The Fashions and Pleasures of New York

December 1922 John Mcmullin
The Fashions and Pleasures of New York
December 1922 John Mcmullin

The Fashions and Pleasures of New York

Small Restaurants in By-Streets

JOHN McMULLIN

WHEN dining before the t>lay at seven or seven-thirty, it is necessary to have a short, well-ordered and quickly served dinner so that one gets to the theatre by the first curtain. The first places that come to mind where one is assured of getting just this sort of service, are the Ritz, Sherry's, Pierre or Delmonico. But there are those nights, even in New York, when one wants to make a ceremony of dinner and sit long over coffee in some quiet place with a friend or two, and enjoy life in a more continental way. New York is full of little restaurants where it is possible to sit back from life in this manner. Food in such places is likely to be the food of the peasants of the country from which the proprietor comes, and it is something of a pleasure to change one's diet so completely from our usual fare, that of the cosmopolitan French cuisine.

If there is such a thing as real American cooking, it is to be got only at such places as "Child's" where the cornbeef hash is topped with two poached eggs and the hot cakes are served thick and brown with both butter and maple syrup. But there is another type of American cooking which can be found no where in the world so well as at a wonderful restaurant in Seventh Avenue, down by Twenty-fifth Street, called "Castle Cave." If you do not know this place, a real experience is in store for you. A long room, with a grill in the rear, where one can walk about and see the dinner being prepared and where the chef will ask you "would you like a little more of this, or that" and where one can have the fun of mixing one's own mustard sauce for the steak, or preparing one's pet salad dressing with just that personal touch.

The grill is aglow with hickory coals, The "dish" of the place is a soup plate filled with hot coals on which are placed clams freshly opened, over which a bacon sauce is poured. I am sure that nowhere else can it be done like that. Their mutton chops are twice the size of the ordinary self-respecting chop and they serve them with browned potatoes, done with bacon, and a heaping dish of brown, crisp fried onions. It is a place to go when in the mood to linger long over dinner and consider it carefully with an Epicure's eye.

For English food, The Piccadilly in West 45th Street can show a side of beef so big that it has to be wheeled around on a wagon by an attendant who carves the slices to your taste, and recovers the juice which drips down into the gravy pan in a way which only the English understand. This place is oddly reminiscent of Simpson's in London, famous the world over for its beef and mutton. The Piccadilly also makes a specialty of beefsteak and kidney pies, Dover sole and deep dish apple pies, This is the food of the taverns of England, but one has to admit that these dishes are made no better there than here.

Everyone has his pet Italian restaurant, but I will tell you a secret about them, The perfect host is the man who is wise enough to go himself and order the real Italian dinner under the guidance of the patron.
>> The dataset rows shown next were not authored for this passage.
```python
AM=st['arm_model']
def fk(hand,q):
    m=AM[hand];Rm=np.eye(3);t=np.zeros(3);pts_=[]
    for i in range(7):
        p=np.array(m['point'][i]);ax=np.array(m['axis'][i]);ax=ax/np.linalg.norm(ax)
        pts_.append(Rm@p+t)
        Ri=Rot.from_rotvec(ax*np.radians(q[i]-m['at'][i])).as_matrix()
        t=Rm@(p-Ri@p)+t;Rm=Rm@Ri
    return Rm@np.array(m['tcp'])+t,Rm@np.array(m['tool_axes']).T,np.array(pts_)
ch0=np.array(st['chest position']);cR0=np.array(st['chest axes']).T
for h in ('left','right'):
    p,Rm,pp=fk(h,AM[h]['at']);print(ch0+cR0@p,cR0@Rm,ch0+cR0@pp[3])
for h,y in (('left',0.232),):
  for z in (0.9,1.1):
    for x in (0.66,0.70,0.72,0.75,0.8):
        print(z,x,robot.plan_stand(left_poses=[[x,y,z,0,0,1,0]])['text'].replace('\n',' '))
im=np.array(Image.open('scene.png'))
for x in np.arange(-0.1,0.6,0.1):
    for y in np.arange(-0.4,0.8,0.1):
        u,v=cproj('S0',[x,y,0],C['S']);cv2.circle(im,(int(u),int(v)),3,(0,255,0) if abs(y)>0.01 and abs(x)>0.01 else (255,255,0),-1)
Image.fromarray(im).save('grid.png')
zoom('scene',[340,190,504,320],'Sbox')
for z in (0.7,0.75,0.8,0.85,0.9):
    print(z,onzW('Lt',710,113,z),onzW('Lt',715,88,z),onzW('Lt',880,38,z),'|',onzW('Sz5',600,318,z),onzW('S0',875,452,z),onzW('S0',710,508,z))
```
Then instead of having soup, fish, broiled chicken and salad, one can have Minestrone, an enormous dish of spaghetti, or risotto and chicken done in the Italian style which is much more appealing than the broiled chicken of the French chef. At real Italian restaurants one should have for one course a vegetable cooked in oil. The Italian residents of New York say that for this one should go to a little restaurant in Lexington Avenue near 42nd Street called "Napoli."
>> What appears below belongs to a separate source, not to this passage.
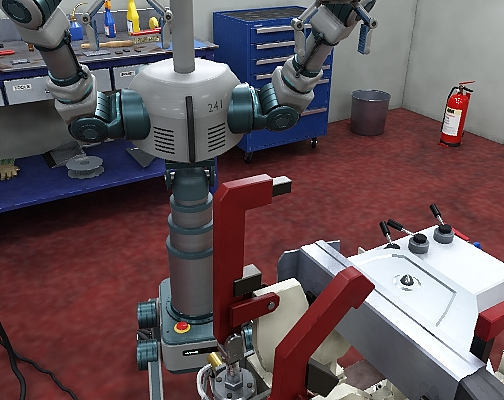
For odd food there is nothing more surprising than the Mexican dinners one can get at Joel's, upstairs over a little cafe in West 41st Street, next to the National Theatre. The head waiter there, if one has a private interview with him, will conjure up marvelous surprises, Also by way of entertainment, there is a man who plays the piano and some entertainers who sing. In an open space in the middle of the floor one can dance. This restaurant reminds one of the foreign restaurants in San Francisco before the fire, which had more atmosphere than any places of their kind have ever had in this country. There is no one who has not had a weakness for hors d'oeuvres,— sometimes to an extent positively dangerous—so that plenty are found to appreciate the Danish restaurant called Henry's in 36th Street, near Sixth Avenue, where they cannot be excelled. Here one dines very early, between half past six and seven, because in the middle of the room there is an enormous table spread with thirty-five or more different kinds of hors d'oeuvres and it is a case of "First come, first served." The feast can be imagined. It is possible to lose all sense of selection and feel only a desire to try everything. Danish hors d'oeuvres are like those one finds in Russia; in fact, the food in Denmark is as delicious as any food to be found in Europe. The rest of the dinner is equally tempting if one has not been floored by the hors d'oeuvres.